Originally shared by Yonatan Zunger
On the heels of AlphaGo’s stunning victory over Lee Sedol, Demis Hassabis’ (founder of DeepMind) statements about his interest in music and assistance, and things like the pictures produced below by Ostagram, a site created using “Inceptionist” AI to combine images to form new ones, I’ve heard several people lament that artists will soon be obsolete as well. But I think that this misinterprets the nature of AI.
You can think of an art-generating AI as sitting along a spectrum from medium, to collaborator, to fellow artist. All of these are real things, but none of them have obviated the need for artists – rather, they’ve created new opportunities and new methods for art. At one end of the spectrum, these AI tools are media: you can use them to perform unexpected but quasi-mechanical actions, eg using Ostagram’s system to combine two images you made or chose to form something new. (NB that this system takes the objects from one image and tries to render them in the style of the other; a rich source of ideas) Further along, the AI may be suggesting, responding to your choices, interacting with you – that is, working together to create a work that neither of you would have made on your own. And at another extreme, an AI may be making art entirely on its own.
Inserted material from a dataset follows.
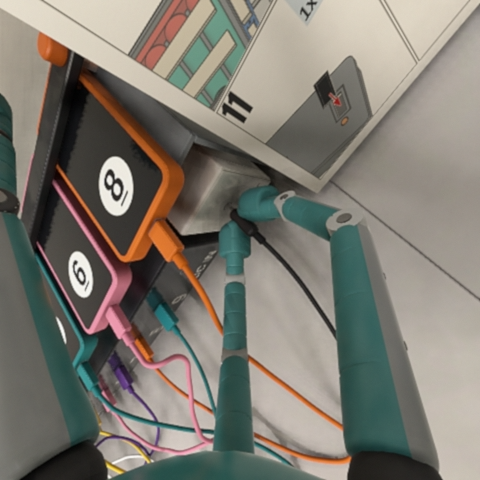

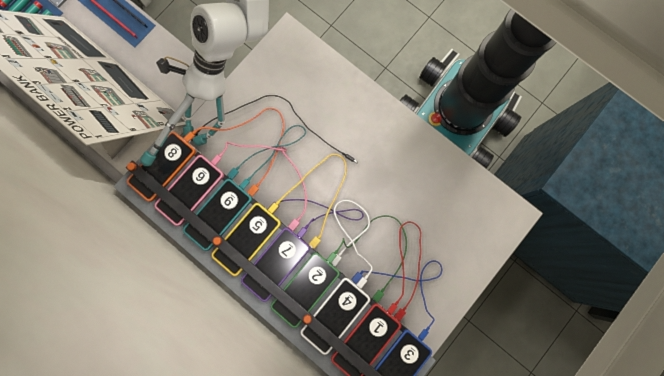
All of these things have happened several times before. Photography did not obsolete painting, but it did have a profound influence on the visual arts, create new kinds of artist, and also created entirely different things like “photojournalists” and “selfies.” Photoshop, even with tremendously sophisticated filters, likewise didn’t obsolete photography. It was certainly used to create junk, but as people learned to use it as a scalpel instead of an axe, it became a critical part of many artists’ toolboxes.
I think this is applicable to many fields where the objective isn’t to create or do one specific thing, but to engage in a dialogue with others. When the interaction itself is the fundamental thing, there’s no sense in which the computer “replaces” it; instead, it participates.
From a business perspective, it’s a little more complicated, but again not trivial. One can think of AI artists as more artists on the market, and perhaps there will be AI-created products which replace things that people use artists for today. (Much like demand for oil portraiture plummeted with the rise of cameras) But the work of two artists is not a substitutable good in most cases. The work created by AIs will often differ from the work of humans not in technical possibility, but in the choice of what to create: an AI would not create the same thing as a human, not because either couldn’t, but because the human and the AI are trying to communicate two different things – just like two human artists.
So I, for one, am not afraid that art will vanish or become the domain of computers alone. Rather, I’m looking forward to the extraordinary ideas of the next few decades, from both human and artificially intelligent creators.